Chartres Cathedral and its Stained Glass

          Roman Chartres: The ancient town of Chartres lies on a plateau on the west bank of the Eure River, in a region originally inhabited by the Carnutes, a Late Iron Age Celtic tribe who gave Chartres its name. Chartres was a main center for the Druids, priests of the Gallic religion, and a regional capital of Celtic France. Along with warriors, the Druids, whose name means "finding the oak tree, " were one of the two privileged classes of ancient Celts. According to Julius Caesar's accounts of the Gallic Wars (Bk VI, ch. 13-14), the Druids gathered once a year at the sacred center of the Carnutes in an oak grove with a well, where they settled legal disputes and religious questions. This same oak grove would become the future site of Chartres cathedral (fig.1).

          Captured by Caesar after the 52-51 BC revolts of the Carnutes, the Gallo Roman town was named Autricum or civitas Carnotum. Excavations at the Place de Halles have revealed remains of a Roman road 9 m wide, along with Gallo-Roman houses of types also found at Place Pasteur in Chartres. Evidence of an amphitheater on the slope of the plateau was found directly beneath the church of Saint-Andre. Remains of the forum or public square, as well as two aqueducts, have also been discovered on the north side of the plateau. Two Gallo-Roman cemeteries lay in the northwest and southeast sections of the ancient city, and another possibly in the southwest (Bedon et al 1988).

[Fig.1: The west façade of Chartres cathedral (photo: Athena Review)].

          In the Middle Ages, as the population of Chartres increased, the town walls were extended towards the valley. The modern town center, known as the Place des Épars, borders the old medieval ramparts.
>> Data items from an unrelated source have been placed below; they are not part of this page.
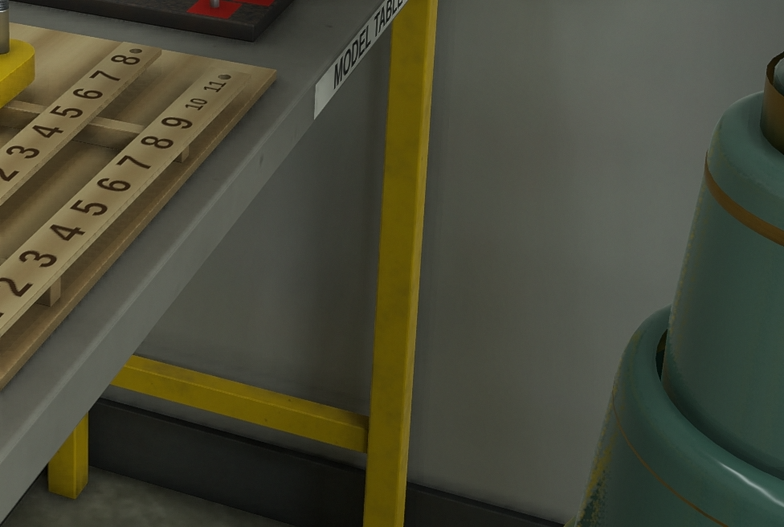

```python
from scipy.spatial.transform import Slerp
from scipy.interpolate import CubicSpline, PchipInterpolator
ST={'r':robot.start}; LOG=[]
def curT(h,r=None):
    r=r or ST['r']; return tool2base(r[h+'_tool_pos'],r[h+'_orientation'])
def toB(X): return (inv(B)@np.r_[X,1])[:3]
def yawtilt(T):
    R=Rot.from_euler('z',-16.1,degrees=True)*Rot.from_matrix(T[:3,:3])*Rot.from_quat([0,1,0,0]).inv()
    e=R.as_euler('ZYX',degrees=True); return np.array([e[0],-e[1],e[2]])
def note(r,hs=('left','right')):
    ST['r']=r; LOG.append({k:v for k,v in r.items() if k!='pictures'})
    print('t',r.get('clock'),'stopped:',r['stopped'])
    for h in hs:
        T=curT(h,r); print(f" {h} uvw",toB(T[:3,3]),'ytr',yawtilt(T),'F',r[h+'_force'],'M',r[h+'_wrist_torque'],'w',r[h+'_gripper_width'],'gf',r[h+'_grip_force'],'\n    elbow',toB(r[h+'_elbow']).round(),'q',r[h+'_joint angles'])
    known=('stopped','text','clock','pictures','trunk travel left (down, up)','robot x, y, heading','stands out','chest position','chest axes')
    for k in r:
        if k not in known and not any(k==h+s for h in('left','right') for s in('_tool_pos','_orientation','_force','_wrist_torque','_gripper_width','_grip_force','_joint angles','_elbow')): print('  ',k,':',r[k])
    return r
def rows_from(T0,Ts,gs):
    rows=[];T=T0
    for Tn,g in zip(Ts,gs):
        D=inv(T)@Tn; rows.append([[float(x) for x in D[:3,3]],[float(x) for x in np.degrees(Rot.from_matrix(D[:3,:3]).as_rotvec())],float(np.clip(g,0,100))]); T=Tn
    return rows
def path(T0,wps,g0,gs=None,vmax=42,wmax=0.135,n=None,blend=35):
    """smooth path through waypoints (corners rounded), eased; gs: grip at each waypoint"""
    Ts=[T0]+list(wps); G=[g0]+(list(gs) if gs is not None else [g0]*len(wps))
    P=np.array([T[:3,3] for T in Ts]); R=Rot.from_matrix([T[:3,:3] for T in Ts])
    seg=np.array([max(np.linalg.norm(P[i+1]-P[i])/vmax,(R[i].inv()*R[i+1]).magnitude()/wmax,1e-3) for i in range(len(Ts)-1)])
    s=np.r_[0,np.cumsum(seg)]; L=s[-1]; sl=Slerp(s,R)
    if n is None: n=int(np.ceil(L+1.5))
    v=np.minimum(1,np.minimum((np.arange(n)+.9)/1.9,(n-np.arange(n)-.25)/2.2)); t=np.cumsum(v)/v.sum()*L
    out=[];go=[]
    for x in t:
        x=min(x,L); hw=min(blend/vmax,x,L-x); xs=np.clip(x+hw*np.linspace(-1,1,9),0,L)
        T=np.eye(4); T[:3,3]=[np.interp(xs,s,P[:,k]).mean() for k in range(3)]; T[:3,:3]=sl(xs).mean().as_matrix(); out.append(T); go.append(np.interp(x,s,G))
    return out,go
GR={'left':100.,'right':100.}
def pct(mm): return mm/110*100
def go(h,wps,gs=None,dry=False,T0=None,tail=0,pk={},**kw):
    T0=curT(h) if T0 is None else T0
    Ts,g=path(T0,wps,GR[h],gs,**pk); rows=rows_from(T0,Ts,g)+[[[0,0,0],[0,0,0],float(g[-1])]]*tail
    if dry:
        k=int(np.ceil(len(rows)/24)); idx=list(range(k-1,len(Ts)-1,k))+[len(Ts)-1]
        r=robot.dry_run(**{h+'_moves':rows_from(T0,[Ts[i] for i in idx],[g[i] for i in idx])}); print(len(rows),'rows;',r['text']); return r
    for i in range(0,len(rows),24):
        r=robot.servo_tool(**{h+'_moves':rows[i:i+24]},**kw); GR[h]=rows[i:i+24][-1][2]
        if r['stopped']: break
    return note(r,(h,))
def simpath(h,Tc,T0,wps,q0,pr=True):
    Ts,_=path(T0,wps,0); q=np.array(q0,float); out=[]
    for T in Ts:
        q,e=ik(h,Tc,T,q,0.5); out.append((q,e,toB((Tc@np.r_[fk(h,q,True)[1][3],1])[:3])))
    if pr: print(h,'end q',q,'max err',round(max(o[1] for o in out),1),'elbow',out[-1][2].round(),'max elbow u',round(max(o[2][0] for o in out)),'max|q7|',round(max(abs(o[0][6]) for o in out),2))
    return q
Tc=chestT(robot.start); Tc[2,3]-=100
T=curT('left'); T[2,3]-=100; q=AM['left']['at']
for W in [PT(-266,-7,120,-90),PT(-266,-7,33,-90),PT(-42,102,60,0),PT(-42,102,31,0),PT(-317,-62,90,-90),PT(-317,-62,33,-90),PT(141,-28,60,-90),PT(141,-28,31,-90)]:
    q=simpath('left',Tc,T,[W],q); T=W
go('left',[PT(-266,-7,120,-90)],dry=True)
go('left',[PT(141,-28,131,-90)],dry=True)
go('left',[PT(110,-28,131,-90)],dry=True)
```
The medieval city was divided into an upper part containing the cathedral, and a lower part linked to trade and other riverine activities. Numerous gabled houses, some still extant, were also built alongside the river during this period, including the so-called Maison de l'Homme Sauvage ("The House of the Savage Man"). Within the walls or ramparts, neighborhoods grew around the twelve gates of the city; two of the most important being the Porte Châtelet, and Porte Sainte-Jean.


          Chartres Cathedral and its Chronology: By the 4th century, the first Christian church was erected at the foot of the Gallo-Roman wall surrounding the inner town, near the old Druidic well and oak grove. At this time, Adventius was recognized as the first bishop of Chartres.

          Due to frequent fires, the church was repeatedly rebuilt. In AD 743, the original 4th century church was burned by the Duke of Aquitaine. A second church was then constructed, later to be burned along with the town in 858 by Danish Vikings. In the wake of these 9th century Norman invasions, Bishop Giselbert rebuilt and expanded the church.

          Today the 9th century crypt of St Lubin, including mural paintings (fig.3), is still preserved under the choir of today's Gothic cathedral.This building, in turn, was destroyed by fire on the night of September 7, 1020. The same year, Bishop Fulbert (960-1028) initiated the construction of a large Romanesque basilica, probably with 3 aisles, and containing a choir complex with an ambulatory, adjacent chapels, and possibly a transept. The upper church, which measured 108 m in length and 34 m in width, had nearly the same dimensions as the later Gothic cathedral.

[Fig.2: Mural painting in the 9th century Crypt of St. Lubin (photo: Athena Review)].

          After a fire in 1134 destroyed both the town of Chartres and the west front of the cathedral, rebuilding began in 1145 with the construction of a new west façade. (figs.1,3). Just as originally planned at the slightly earlier church of Saint-Denis, two flanking towers were combined with a tri-partite portal zone, decorated with an abundance of sculptures, and a crowning rose window. Whereas at Saint-Denis, the three portals were clearly separated by dividing abutments, the western entrances of Chartres cathedral, known as the "Royal Portal" (fig.3) formed a unified whole, connected by a horizontal band or frieze of sculptures running across the entire portal zone.

          The sculptures and reliefs of the celebrated west façade at Chartres were probably executed between 1145-50. The three lancet windows above the portals were completed ca. 1155-60, and the uppermost level including the rose window in 1210-20. The 106 m tall south tower, regarded as a masterpiece of late Romanesque art, was begun ca. 1144 and completed, with its spire, ca. 1160. The north tower, completed around 1150, had its spire added much later, between 1507-1513. In 1150, the north tower consisted of only two stories and had a lead-covered roof.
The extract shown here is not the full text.